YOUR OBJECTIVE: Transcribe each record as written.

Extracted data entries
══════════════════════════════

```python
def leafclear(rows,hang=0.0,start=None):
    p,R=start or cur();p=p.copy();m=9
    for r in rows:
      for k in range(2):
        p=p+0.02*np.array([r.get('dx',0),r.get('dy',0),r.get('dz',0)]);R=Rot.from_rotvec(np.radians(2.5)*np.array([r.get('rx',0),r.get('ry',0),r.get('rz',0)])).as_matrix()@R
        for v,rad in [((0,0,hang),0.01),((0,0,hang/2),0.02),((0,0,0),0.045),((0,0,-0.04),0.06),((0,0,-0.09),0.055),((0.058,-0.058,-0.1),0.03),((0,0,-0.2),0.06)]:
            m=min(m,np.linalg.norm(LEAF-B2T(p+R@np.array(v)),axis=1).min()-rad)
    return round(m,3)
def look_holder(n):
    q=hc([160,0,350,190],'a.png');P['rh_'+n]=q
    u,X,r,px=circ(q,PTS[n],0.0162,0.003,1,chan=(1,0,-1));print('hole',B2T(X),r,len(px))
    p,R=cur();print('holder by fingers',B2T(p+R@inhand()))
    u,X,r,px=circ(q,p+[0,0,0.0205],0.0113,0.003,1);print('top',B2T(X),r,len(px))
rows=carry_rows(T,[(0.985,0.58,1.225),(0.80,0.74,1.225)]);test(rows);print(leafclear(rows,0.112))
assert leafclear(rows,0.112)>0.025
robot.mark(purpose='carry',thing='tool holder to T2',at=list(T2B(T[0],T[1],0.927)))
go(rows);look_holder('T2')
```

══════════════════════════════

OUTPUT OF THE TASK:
```python
def leafclear(rows,hang=0.0,start=None):
    p,R=start or cur();p=p.copy();m=9
    for r in rows:
      for k in range(2):
        p=p+0.02*np.array([r.get('dx',0),r.get('dy',0),r.get('dz',0)]);R=Rot.from_rotvec(np.radians(2.5)*np.array([r.get('rx',0),r.get('ry',0),r.get('rz',0)])).as_matrix()@R
        for v,rad in [((0,0,hang),0.01),((0,0,hang/2),0.02),((0,0,0),0.045),((0,0,-0.04),0.06),((0,0,-0.09),0.055),((0.058,-0.058,-0.1),0.03),((0,0,-0.2),0.06)]:
            m=min(m,np.linalg.norm(LEAF-B2T(p+R@np.array(v)),axis=1).min()-rad)
    return round(m,3)
def look_holder(n):
    q=hc([160,0,350,190],'a.png');P['rh_'+n]=q
    u,X,r,px=circ(q,PTS[n],0.0162,0.003,1,chan=(1,0,-1));print('hole',B2T(X),r,len(px))
    p,R=cur();print('holder by fingers',B2T(p+R@inhand()))
    u,X,r,px=circ(q,p+[0,0,0.0205],0.0113,0.003,1);print('top',B2T(X),r,len(px))
rows=carry_rows(T,[(0.985,0.58,1.225),(0.80,0.74,1.225)]);test(rows);print(leafclear(rows,0.112))
assert leafclear(rows,0.112)>0.025
robot.mark(purpose='carry',thing='tool holder to T2',at=list(T2B(T[0],T[1],0.927)))
go(rows);look_holder('T2')
```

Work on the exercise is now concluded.